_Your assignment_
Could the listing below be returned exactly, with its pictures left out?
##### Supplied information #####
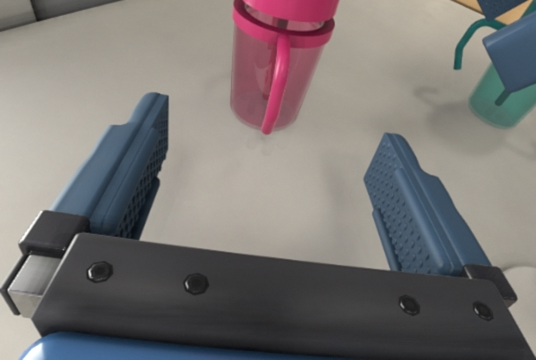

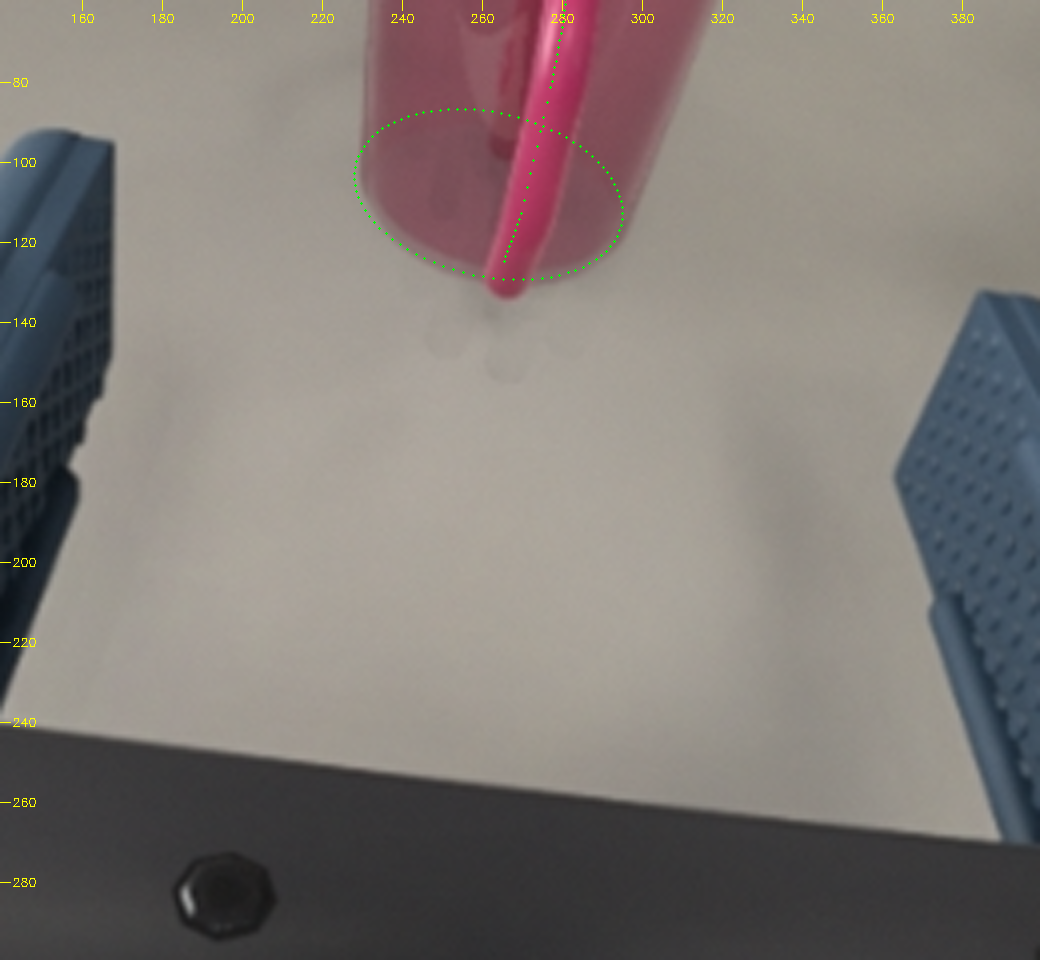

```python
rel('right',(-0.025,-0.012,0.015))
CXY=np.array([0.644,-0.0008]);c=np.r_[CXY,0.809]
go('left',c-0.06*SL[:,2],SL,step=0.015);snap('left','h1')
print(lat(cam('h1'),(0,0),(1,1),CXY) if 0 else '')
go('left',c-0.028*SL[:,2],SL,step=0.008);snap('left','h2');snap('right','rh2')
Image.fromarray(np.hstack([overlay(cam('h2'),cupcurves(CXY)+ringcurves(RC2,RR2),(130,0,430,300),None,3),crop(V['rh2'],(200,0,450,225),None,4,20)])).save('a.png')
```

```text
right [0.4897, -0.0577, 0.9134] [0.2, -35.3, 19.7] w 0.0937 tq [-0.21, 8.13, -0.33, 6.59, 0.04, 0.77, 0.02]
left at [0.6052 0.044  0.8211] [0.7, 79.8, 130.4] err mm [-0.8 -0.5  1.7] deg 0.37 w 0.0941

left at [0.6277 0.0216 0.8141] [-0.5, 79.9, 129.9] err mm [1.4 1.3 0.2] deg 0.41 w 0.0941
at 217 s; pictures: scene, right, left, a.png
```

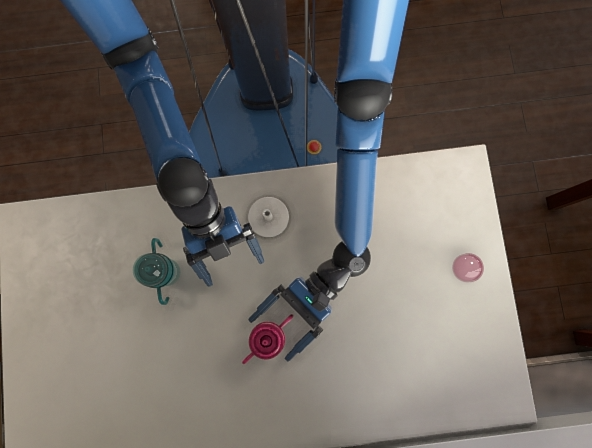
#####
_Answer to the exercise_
```python
rel('right',(-0.025,-0.012,0.015))
CXY=np.array([0.644,-0.0008]);c=np.r_[CXY,0.809]
go('left',c-0.06*SL[:,2],SL,step=0.015);snap('left','h1')
print(lat(cam('h1'),(0,0),(1,1),CXY) if 0 else '')
go('left',c-0.028*SL[:,2],SL,step=0.008);snap('left','h2');snap('right','rh2')
Image.fromarray(np.hstack([overlay(cam('h2'),cupcurves(CXY)+ringcurves(RC2,RR2),(130,0,430,300),None,3),crop(V['rh2'],(200,0,450,225),None,4,20)])).save('a.png')
```

```text
right [0.4897, -0.0577, 0.9134] [0.2, -35.3, 19.7] w 0.0937 tq [-0.21, 8.13, -0.33, 6.59, 0.04, 0.77, 0.02]
left at [0.6052 0.044  0.8211] [0.7, 79.8, 130.4] err mm [-0.8 -0.5  1.7] deg 0.37 w 0.0941

left at [0.6277 0.0216 0.8141] [-0.5, 79.9, 129.9] err mm [1.4 1.3 0.2] deg 0.41 w 0.0941
at 217 s; pictures: scene, right, left, a.png
```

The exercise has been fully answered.